Все такие сразу зашелестели, зашептали и на меня уставились изумленно, тип, я не контрольную по физике на четыре с минусом решил, а, типа, я — Ньютон какой-то, и еще, короче, штук десять новых законов запилил по-быстрому.
И прикиньте, че потом было? Ларик встал, значит, такой со своей первой парты, повернулся ко мне, и хлопать начал. Ну знаете, типа, как в фильмах бывает. И остальные тож встали, даж Ванька этот, и тоже начали хлопать мне. А училка сидит и чуть ли не плачет. А я стою, как дурачок, и улыбаюсь, и поклончики маленькие делаю. Вот такая вот ерунда и происходила у нас.
От всех этих утренних потрясенний мне, естественно, жрать очень захотелось. Ну и я, конечно, в столовку отправился. Пришел туда, а там опять два гибона этих жрут вовсю. Подошел я к ним, поздоровался. Тот, с которым я в тот раз базарил, руку мне протянул свою жирную. То есть она не только была, типа жирная, потому что толстая, но и потому, что реально в каком-то масле, что ли, была. А тот, так и сидел, не поднимая головы, и жрал без продыха. Он закидывал булки себе в рот чуть ли ни со скоростью пулемета.

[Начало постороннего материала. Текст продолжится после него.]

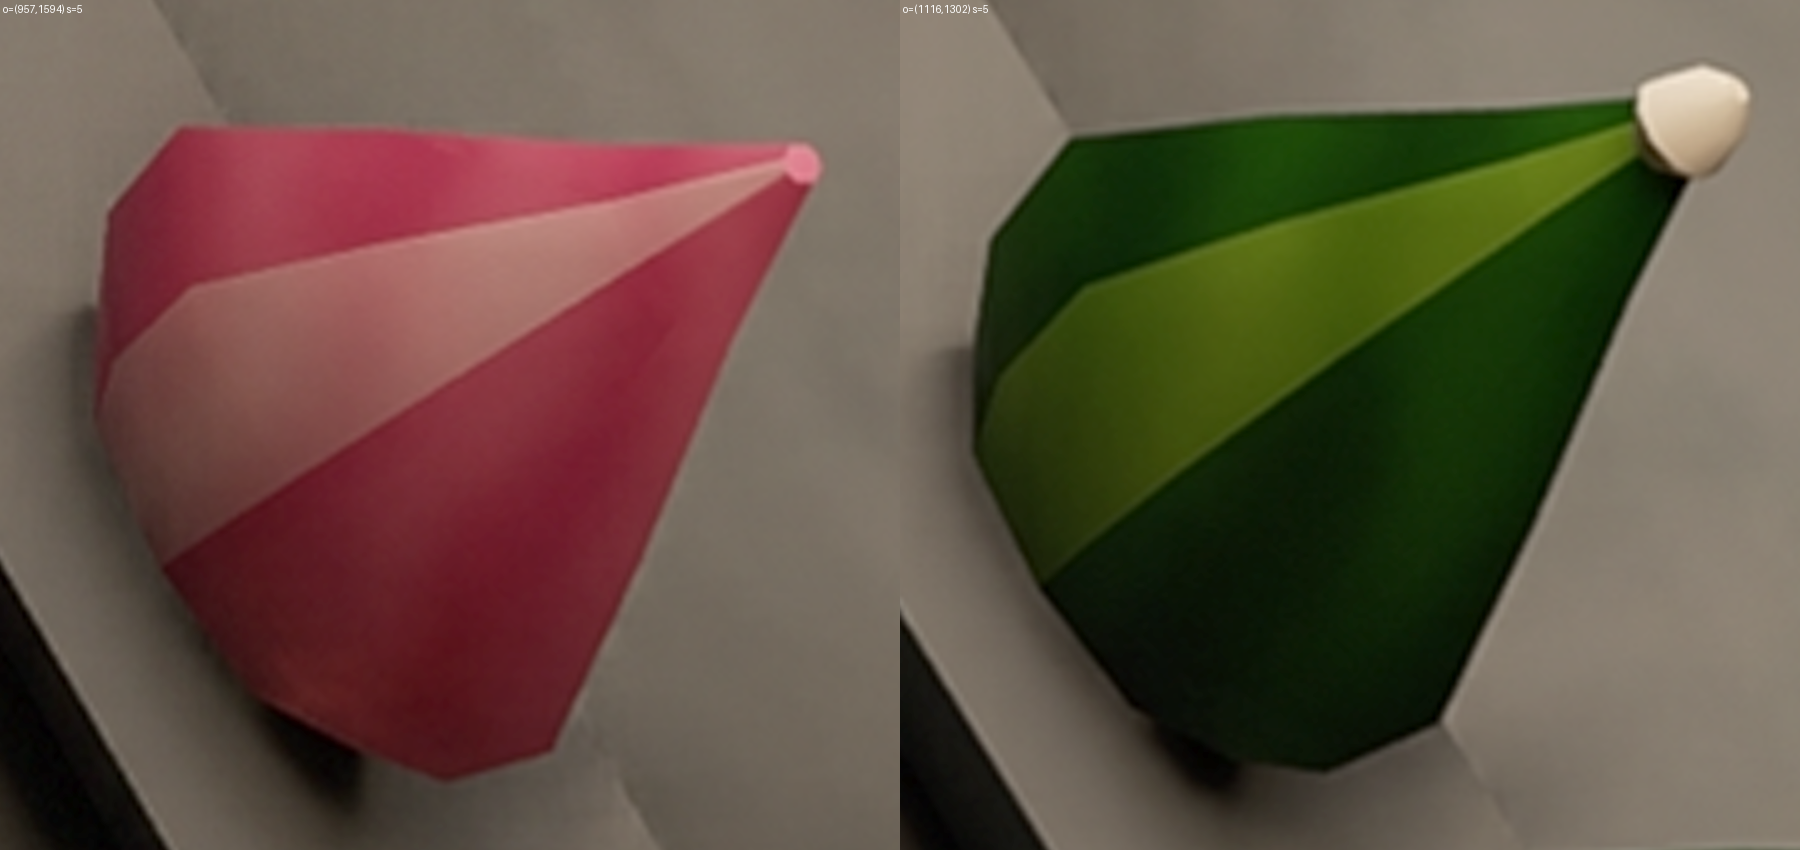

— Ну че, как ты? — спрашивает меня первый этот.
— Нормально.
— А че ты в школу пришел, тебя же освободили?
— А че? Может я учится хочу! — ответил я ему и достал из рюкзака контейнер с бабушкиными блинами. Они с творогом еще были. Он как увидел их, аж слюну пустил.
— На, буде…
И я не успел даже предложение свое закончить, как он уже выхватил этот блин у меня, который я ему протягивал. Если б я руку не отдернул во время, прям с рукой, наверное, и сожрал бы. И главное, схавал он его, вроде, даже не жував, как удав какой-то.
Ну ладно, первый блин ушел. Достаю я, значит, второй и тут — бац- тот, другой жироед голову вдруг поднимает, и зырит во все глаза на блин, и облизывается. Я руку с блином ему протянул, и он его тож одним резким движением выхватил у меня, и сразу в топку себе закинул.
— А вы чё — братья? — спрашиваю я у первого, потому что лица у них один в один прям.
— Да, близнецы, — говорит.
— Ааа, понятно, а как звать-то вас?
— Я — Эдик, а он — Игорь. Оба мы — Боровяткины.
Боровы — это точно. Да уж, но, мне ли смеяться. Я, вообще, Колбаскин. Евгений Колбаскин. Звучит, да? Прям щас на афишу цирка, да в колонку с клоунами.
— А вы из столовки-то вообще выходите? — спросил я у него и наконец- то сам откусил блин.
— Да, — говорит, — на уроке посидим и обратно. А вон еще кто-то идет.
Я развернулся, а там опять они. «Преследуют меня, что ли?», — думаю. А сам-то, честно говоря, даже немного рад был их появлению.
— Вы че приперлись? — спрашиваю их, а они, короче, в наглую прям за стол садятся.
— Привет, я — Настя, а это — Леша, — говорит она Эдику этому толстозадому.
— Привет, ребят, а я — Эдик, а это вон — Игорь.
Игорь даж посмотрел на них и рукой так махнул, тип, поздоровался, а потом сразу опять за дело принялся. Вот же требуха ненасытная.
— А вы чё, тоже обычные? — спрашивает Игорь шмакодявок.
— Да. А что такого? — ответил Лешка и сразу так, типа, быканул немного. Моя школа, че сказать. Одна же команда.
— Ничего, ничего, просто спросил.
Шмакодявки же мои опять подоставали всякой ерунды и начали уплетать за обе щеки, точнее, за восемь, так как половину они этим бездонным желудкам скормили.